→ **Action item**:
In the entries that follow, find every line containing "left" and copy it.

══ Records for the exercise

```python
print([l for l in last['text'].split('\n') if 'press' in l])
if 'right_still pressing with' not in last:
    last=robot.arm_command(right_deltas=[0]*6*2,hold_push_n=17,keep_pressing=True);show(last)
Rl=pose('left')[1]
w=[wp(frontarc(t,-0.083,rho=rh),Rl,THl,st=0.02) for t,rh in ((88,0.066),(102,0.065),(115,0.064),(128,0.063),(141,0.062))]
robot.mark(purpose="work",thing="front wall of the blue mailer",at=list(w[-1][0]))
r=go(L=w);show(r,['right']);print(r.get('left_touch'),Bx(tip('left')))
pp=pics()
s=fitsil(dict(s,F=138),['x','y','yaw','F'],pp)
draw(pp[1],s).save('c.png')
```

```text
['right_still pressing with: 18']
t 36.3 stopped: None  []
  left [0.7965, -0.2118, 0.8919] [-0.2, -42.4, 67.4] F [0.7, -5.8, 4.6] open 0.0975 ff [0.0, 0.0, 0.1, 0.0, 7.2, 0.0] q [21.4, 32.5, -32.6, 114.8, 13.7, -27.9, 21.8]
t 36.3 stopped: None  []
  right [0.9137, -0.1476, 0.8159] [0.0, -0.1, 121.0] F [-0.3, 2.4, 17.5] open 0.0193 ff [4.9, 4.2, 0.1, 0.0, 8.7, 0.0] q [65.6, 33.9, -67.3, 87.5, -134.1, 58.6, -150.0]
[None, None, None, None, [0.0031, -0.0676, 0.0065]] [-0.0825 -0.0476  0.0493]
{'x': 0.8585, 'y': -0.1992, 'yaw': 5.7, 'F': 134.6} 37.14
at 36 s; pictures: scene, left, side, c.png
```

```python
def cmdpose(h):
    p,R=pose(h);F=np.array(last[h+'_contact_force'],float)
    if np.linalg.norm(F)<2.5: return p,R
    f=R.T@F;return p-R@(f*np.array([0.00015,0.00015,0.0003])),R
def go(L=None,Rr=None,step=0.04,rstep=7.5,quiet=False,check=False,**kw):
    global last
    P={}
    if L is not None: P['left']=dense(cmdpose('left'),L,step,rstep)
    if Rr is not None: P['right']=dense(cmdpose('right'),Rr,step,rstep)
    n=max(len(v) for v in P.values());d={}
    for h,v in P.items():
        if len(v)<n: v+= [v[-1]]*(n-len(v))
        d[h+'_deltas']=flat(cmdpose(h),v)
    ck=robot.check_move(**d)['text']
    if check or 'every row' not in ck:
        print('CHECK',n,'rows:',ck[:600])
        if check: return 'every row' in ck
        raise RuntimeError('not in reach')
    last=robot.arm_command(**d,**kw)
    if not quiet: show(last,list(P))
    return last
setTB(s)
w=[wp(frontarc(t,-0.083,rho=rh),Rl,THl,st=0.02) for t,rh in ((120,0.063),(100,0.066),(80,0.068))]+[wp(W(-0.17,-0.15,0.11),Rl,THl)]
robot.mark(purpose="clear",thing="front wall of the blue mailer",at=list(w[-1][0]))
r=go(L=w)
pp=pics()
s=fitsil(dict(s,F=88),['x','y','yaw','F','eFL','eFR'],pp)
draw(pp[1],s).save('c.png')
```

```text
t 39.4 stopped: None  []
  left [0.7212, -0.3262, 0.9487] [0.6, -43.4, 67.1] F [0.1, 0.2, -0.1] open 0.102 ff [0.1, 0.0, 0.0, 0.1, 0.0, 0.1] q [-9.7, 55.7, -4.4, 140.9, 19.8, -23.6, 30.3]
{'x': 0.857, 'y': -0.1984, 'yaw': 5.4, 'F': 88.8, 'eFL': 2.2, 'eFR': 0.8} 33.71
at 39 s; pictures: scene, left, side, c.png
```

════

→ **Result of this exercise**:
Rl=pose('left')[1]
r=go(L=w);show(r,['right']);print(r.get('left_touch'),Bx(tip('left')))
  left [0.7965, -0.2118, 0.8919] [-0.2, -42.4, 67.4] F [0.7, -5.8, 4.6] open 0.0975 ff [0.0, 0.0, 0.1, 0.0, 7.2, 0.0] q [21.4, 32.5, -32.6, 114.8, 13.7, -27.9, 21.8]
at 36 s; pictures: scene, left, side, c.png
    if L is not None: P['left']=dense(cmdpose('left'),L,step,rstep)
  left [0.7212, -0.3262, 0.9487] [0.6, -43.4, 67.1] F [0.1, 0.2, -0.1] open 0.102 ff [0.1, 0.0, 0.0, 0.1, 0.0, 0.1] q [-9.7, 55.7, -4.4, 140.9, 19.8, -23.6, 30.3]
at 39 s; pictures: scene, left, side, c.png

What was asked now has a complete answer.